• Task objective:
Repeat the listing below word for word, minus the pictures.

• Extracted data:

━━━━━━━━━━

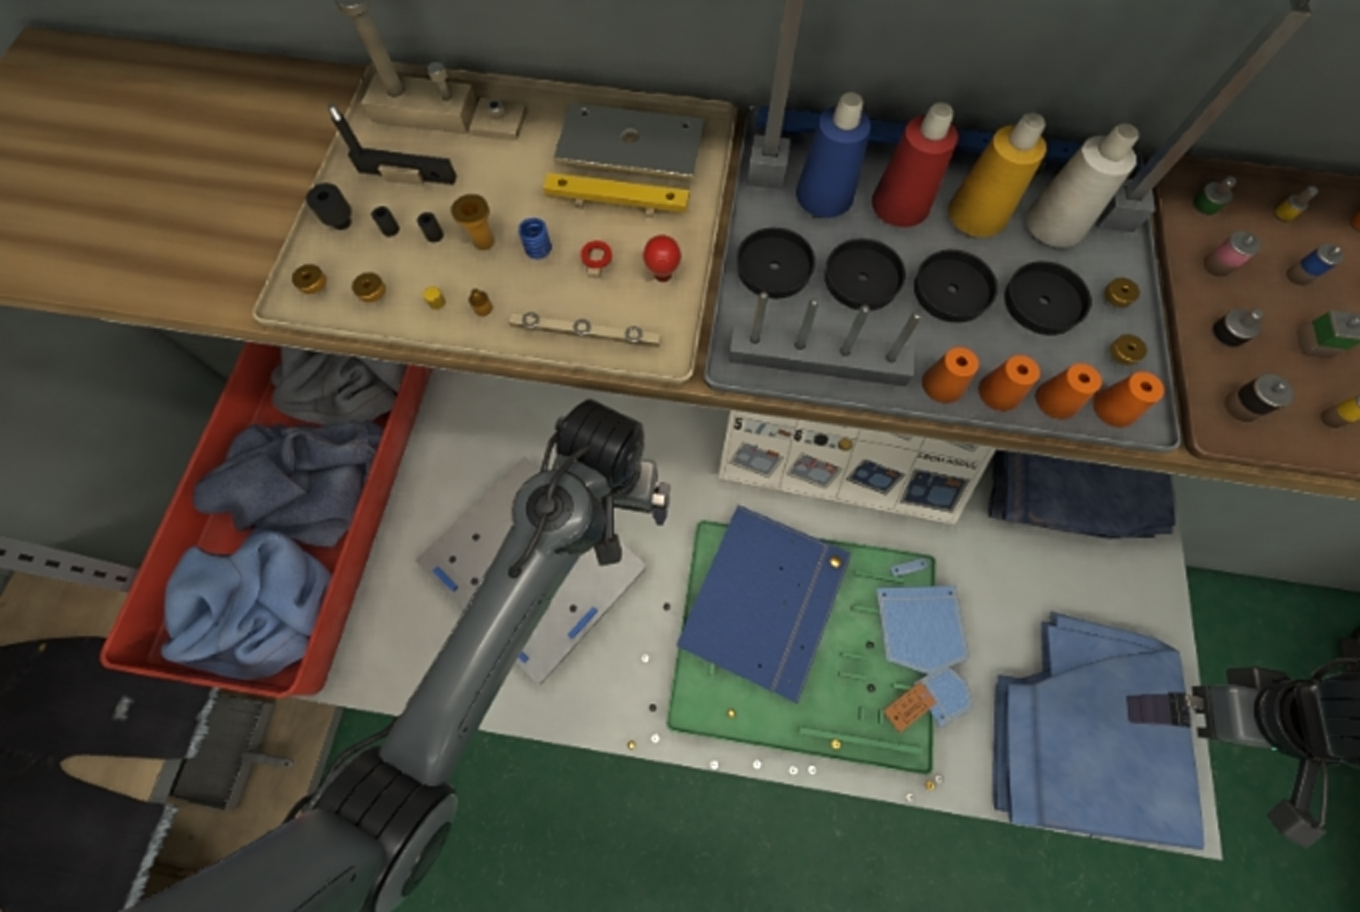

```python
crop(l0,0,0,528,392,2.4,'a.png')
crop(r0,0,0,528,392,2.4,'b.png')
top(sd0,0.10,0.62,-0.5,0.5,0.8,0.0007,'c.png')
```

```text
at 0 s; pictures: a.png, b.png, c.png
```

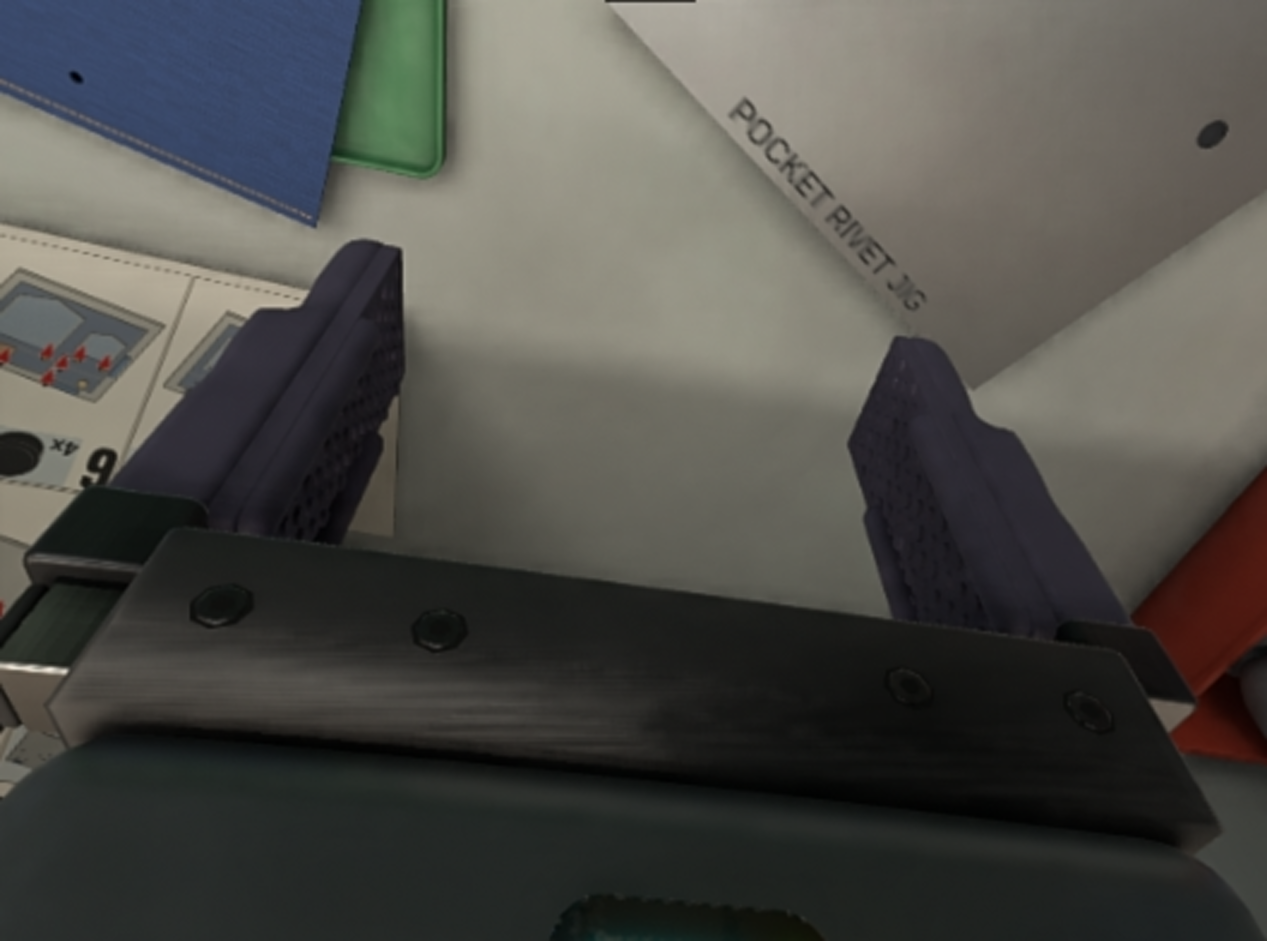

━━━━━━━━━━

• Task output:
```python
crop(l0,0,0,528,392,2.4,'a.png')
crop(r0,0,0,528,392,2.4,'b.png')
top(sd0,0.10,0.62,-0.5,0.5,0.8,0.0007,'c.png')
```

```text
at 0 s; pictures: a.png, b.png, c.png
```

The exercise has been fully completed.